Unlike most people, I am not ashamed to say that I was once a social media addict. It used to be so bad that the first thing I did when I woke up was update my Twitter feed then I realised that I was living an unreal reality.
Waking up in the middle of the night to use the bathroom was the most exciting thing because it meant that I had an excuse to check on it. “I was up already,” I’d reason. Then reality hit me when I realised I was busy “unfollowing” and “blocking” people in my real life. People I actually knew. If someone did as much as not reply my text message or reply it late the first thing I’d think would be I’m unfollowing and blocking him or her from my life – this I did by deleting their number from my phone and ignoring them completely.

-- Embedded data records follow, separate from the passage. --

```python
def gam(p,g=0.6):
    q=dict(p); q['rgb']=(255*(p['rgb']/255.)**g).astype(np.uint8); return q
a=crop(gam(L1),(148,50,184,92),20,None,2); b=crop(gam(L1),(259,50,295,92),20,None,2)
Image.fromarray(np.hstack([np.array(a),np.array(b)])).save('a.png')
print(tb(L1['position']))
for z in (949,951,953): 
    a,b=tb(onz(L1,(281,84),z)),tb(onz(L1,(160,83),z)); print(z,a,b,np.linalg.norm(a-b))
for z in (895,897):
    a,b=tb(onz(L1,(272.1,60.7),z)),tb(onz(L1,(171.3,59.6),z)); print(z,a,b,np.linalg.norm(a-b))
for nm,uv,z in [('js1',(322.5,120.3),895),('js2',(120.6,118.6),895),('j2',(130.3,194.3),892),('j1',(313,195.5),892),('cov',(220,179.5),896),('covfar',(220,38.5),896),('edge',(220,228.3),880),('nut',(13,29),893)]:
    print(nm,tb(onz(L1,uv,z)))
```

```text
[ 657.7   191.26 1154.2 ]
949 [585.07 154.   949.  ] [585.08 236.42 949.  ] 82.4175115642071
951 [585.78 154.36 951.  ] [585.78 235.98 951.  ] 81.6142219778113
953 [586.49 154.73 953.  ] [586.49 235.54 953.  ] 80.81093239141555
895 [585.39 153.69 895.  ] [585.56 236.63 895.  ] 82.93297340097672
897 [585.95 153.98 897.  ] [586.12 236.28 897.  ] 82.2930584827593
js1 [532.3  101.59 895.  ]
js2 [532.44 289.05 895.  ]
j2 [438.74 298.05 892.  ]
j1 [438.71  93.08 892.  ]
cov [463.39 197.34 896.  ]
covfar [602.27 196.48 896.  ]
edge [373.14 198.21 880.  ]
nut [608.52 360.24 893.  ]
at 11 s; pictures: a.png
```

Then came the problems of hustling for their numbers when they were now pissed at me. It was stressful and as if that was not bad enough I started craving likes even in real life situations. I’d say the most socially acceptable thing hoping someone would applaud me. I lived for the applause. There are many apologies in today’s media than I have ever witnessed in my time in this life. People are apologising for saying the most sensible things.
Recently Russell Crowe had to apologise for suggesting older women start looking for roles more age appropriate instead of craving the same roles they played 20 years earlier. Meryl Streep accepted her situation earlier than most and she has been getting roles forever. The same can be said about Diane Keaton. So after saying this some women activists started making noise and he had to apologise for making sense.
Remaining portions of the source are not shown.